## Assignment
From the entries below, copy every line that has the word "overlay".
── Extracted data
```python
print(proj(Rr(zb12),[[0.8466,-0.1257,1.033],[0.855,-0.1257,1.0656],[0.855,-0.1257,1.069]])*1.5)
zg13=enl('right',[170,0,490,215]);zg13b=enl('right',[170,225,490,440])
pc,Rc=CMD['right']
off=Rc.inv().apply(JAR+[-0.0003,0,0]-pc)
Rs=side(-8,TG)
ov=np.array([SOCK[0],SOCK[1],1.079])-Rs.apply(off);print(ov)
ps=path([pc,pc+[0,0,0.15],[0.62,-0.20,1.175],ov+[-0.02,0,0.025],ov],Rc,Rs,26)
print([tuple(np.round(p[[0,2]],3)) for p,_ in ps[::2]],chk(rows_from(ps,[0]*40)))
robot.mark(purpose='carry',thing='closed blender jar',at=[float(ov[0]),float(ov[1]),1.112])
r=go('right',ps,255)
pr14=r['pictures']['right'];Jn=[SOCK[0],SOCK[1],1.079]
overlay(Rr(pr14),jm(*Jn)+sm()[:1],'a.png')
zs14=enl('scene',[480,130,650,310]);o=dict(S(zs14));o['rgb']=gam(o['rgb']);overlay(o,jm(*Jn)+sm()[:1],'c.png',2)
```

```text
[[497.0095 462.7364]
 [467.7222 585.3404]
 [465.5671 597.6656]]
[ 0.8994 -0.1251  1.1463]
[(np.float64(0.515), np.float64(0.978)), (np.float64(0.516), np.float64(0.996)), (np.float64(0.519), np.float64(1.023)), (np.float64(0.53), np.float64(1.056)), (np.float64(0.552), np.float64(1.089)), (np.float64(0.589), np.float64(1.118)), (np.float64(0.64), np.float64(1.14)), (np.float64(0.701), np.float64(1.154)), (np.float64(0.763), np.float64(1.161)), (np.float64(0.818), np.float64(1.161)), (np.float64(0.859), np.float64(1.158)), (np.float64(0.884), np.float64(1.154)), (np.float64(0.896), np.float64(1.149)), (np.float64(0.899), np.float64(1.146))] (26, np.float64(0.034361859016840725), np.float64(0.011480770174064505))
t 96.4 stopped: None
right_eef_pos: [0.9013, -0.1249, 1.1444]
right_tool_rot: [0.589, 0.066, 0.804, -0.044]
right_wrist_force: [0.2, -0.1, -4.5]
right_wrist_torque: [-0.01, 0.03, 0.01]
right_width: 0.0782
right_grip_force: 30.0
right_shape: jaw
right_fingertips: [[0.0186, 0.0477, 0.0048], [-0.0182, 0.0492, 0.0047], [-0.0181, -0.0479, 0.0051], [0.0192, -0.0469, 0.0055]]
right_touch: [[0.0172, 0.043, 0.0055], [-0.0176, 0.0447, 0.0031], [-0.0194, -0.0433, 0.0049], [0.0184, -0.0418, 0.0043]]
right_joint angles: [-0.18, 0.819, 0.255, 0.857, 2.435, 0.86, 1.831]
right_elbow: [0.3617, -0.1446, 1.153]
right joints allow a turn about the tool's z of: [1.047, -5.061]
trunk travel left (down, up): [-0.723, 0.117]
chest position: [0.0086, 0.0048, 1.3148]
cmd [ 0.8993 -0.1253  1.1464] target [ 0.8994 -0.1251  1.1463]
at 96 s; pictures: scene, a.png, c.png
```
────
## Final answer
overlay(Rr(pr14),jm(*Jn)+sm()[:1],'a.png')
zs14=enl('scene',[480,130,650,310]);o=dict(S(zs14));o['rgb']=gam(o['rgb']);overlay(o,jm(*Jn)+sm()[:1],'c.png',2)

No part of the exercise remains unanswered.